Introduction

10X Visium captures spatially resolved transcriptomic profiles in spots containing multiple cells. In this vignette, we will use the gene expression information from Visium data to infer pathway activity and investigate spatial relationships between some pathways and ligand expression.

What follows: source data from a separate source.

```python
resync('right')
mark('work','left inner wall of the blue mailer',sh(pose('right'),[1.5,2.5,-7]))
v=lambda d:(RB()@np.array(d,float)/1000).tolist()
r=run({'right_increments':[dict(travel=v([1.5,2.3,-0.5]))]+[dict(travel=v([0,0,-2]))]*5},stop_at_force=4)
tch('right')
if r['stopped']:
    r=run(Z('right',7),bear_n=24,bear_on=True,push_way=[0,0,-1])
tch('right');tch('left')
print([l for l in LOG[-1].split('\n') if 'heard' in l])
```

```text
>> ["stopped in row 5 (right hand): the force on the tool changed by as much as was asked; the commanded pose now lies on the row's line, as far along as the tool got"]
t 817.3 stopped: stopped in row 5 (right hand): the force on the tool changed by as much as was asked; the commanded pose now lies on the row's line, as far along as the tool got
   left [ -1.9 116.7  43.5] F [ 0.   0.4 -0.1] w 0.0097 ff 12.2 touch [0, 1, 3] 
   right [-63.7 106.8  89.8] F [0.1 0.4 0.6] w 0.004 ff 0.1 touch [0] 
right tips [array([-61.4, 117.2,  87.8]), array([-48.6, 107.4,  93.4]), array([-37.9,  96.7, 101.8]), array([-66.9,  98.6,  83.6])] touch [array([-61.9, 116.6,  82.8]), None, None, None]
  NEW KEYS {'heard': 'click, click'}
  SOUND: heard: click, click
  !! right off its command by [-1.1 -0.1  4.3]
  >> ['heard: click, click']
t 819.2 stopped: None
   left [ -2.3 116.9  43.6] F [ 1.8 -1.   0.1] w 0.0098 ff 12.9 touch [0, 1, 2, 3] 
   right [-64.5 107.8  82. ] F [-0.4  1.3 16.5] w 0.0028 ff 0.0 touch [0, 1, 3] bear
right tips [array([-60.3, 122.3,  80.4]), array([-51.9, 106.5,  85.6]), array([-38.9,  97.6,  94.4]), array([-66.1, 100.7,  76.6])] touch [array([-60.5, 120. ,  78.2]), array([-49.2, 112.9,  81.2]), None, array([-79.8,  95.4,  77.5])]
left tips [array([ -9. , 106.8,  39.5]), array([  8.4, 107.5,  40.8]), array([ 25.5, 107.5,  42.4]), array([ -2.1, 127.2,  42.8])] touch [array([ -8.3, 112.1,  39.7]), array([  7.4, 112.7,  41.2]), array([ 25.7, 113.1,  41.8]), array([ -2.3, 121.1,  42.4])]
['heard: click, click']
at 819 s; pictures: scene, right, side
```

Load the necessary packages:

# MISTy 
library(mistyR) 
library(future) 

#Seurat 
library(Seurat)
library(SeuratObject)

# Data manipulation 
library(tidyverse) 

# Pathways and annotation
library(decoupleR)
library(OmnipathR)
library(progeny)

# Cleaning names
library(janitor)

Get and load data

For this showcase, we use a 10X Visium spatial slide from Kuppe et al., 2022, where they created a spatial multi-omic map of human myocardial infarction. The tissue example data comes from the human heart of patient 14, which is in a later state after myocardial infarction. The Seurat object contains, among other things, the normalized and raw gene counts. First, we have to download and extract the file:

download.file("https://zenodo.org/records/6580069/files/10X_Visium_ACH005.tar.gz?download=1",
    destfile = "10X_Visium_ACH005.tar.gz", method = "curl")
untar("10X_Visium_ACH005.tar.gz")

The next step is to load the data, extract the normalized gene counts, names of genes expressed in at least 5% of the spots, and pixel coordinates. It is recommended to use pixel coordinates instead of row and column numbers since the rows are shifted and therefore do not express the real distance between the spots.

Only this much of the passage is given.